Well, the answer is, gravity. Gravity is what holds galaxies together.

That is, all of the gravity in all of the stars in each galaxy is added up and holds the galaxy together. The stars make a gravitational well, and the galaxy sits in the middle of the well.

Actual scientists experimenting with spinning galaxies.
Um. OK. Actual idiots with a motor cycle.
But he (Fritz) noticed that there weren't enough stars in ANY galaxy to do that. At least, the ones that he could see. So there wasn't enough gravity in ANY galaxy if you just counted up all the stars.

We needed more gravity.

And what makes gravity, you ask?

Stars. That is, matter. Stuff made of matter.

So we needed more matter in every galaxy. EVERY galaxy.

How much? you might ask.

About 5-6 times more matter than is actually there.

5-6 times more stars than are actually there. 

That would be like, in our solar system, we'd need 5 or 6 more suns, plus maybe instead of 8 planets, 40 or 48 more planets.

Now, if you'll go out and look around, you'll notice that we have one sun, tops. And rumor has it that we only have 8 planets. Sorry, Pluto. Maybe 9 if the mystery planet turns out to be a planet.
Apparently the universe has all the idiots it needs.

So there is a crapload of matter missing in the universe.

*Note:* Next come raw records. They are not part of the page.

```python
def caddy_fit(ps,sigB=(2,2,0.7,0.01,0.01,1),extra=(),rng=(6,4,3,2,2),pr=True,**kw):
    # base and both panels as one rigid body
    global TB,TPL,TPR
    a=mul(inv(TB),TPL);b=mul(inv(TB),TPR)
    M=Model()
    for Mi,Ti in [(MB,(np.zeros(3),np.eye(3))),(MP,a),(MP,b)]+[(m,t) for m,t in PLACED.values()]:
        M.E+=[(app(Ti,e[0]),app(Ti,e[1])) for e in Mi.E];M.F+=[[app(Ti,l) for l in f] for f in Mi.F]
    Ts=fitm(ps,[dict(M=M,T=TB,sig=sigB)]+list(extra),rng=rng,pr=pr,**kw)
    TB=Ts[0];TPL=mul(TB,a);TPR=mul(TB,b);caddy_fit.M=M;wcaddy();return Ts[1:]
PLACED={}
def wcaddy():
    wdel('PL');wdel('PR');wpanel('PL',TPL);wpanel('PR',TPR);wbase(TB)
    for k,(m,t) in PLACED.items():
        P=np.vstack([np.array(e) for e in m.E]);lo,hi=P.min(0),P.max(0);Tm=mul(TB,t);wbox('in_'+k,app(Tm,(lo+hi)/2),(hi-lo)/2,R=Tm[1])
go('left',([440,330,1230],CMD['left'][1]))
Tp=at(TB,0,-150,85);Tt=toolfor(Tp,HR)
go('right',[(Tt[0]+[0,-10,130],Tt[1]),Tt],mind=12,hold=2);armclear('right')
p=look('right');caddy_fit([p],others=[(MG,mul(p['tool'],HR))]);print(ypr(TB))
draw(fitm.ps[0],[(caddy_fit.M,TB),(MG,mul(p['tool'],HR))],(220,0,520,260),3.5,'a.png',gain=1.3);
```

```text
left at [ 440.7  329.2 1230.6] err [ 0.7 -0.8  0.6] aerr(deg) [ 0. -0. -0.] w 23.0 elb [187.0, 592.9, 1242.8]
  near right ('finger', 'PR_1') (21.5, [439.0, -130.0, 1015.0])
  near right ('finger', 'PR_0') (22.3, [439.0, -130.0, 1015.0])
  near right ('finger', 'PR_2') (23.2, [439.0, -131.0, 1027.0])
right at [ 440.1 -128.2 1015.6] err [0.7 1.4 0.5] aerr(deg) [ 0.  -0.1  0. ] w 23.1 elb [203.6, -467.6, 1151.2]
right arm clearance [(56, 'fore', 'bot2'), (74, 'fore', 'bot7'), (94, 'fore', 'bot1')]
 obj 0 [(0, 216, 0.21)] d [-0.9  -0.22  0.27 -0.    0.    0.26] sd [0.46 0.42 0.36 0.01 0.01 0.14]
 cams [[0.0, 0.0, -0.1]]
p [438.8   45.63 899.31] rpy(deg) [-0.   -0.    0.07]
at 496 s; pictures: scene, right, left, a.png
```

We could have known this in 1933 when Fritz discovered it, but he was kind of irritating. So we didn't pay attention.

And then, in 1975, a much nicer scientist person named Vera Rubin discovered it all over again. She was just as smart, but not such a pain. Not a pain at all, in fact.

She should win a prize. Not for being not a pain, but for discovering all over again that a crapload of matter was missing from the universe.

Darth Matter. Not Dark Matter. Get it? Get it?
We decided to call it "Dark Matter". Since it's missing, we have no idea what it is, don't know what it's made of, and can't quite figure out how SO MUCH MATTER is out there that we CAN'T FIND. 

We're not upset. OK, maybe a little.

Worse yet, it turns out that we really really need Dark Matter in order for the universe to work.

Because without Dark Matter, there would be no galaxies, and without galaxies, there would be only isolated stars, and for various reasons, no planets and no life. Anywhere.

No Dark Matter = no galaxies = no life = no you, no me, no us.

No Dark Energy = no universe = no life = no you, no me, no us.

So, you might ask. How much Dark Energy and Dark Matter do we need? In order for everything to, you know, be here?

Ah. Good question.

Here's what we can see. Matter, which makes up, um, everything. Stars. Planets. Dust. Galaxies. Everything we can see.

That turns out to be ... 5% of the universe. + or -. 

The rest of it - 95% or so - is Dark. Energy and Matter. 68% and 27%. In case you were wondering.

95% of the universe is invisible to us. A mystery.
Looking for Dark Matter. It's a metaphor.

Because it only interacts gravitationally. So we can't see it. Touch it. Hear it. Taste it. Smell it. 

It's all around us, but it doesn't interact with us except via the very very weakest of all the forces, gravity.

Dark Matter. Dark Energy. Gotta have 'em in order for us to be here. Don't have a clue what they are.

Oh. Here's what else.

This might be true. Or not. Hard to tell.

But. Since Dark Matter is, after all, Matter, and since the non-Dark Matter that we can see started out as particles, and then became parts of atoms, and then became atoms, and then became dust clouds, and then became stars, and then became 1) elements and 2) galaxies, and then became 1) planets and 2) life, and then became 1) you and 2) me, then ...

Dark Matter might have done the same thing.

So. There might be Dark Galaxies, and Dark Planets, and Dark Life, and ...

Dark You. And Dark Me. 

There might be a whole Dark Universe with Dark People in it, or Dark Aliens, that we can't see because it's, you know, Dark, and ...

It's 5-6 times bigger than the universe we do see.

And to them, we're Dark, too. And they're all around us, and we're all mixed up inside of them. And they can't see us and we can't see them. But we know that there's something there that we can't see. And maybe they do, too.

What a great universe!

Not Dark Aliens. Darkish. Not a merry-go-round.
Dark aliens tend to get nauseated on merry-go-rounds.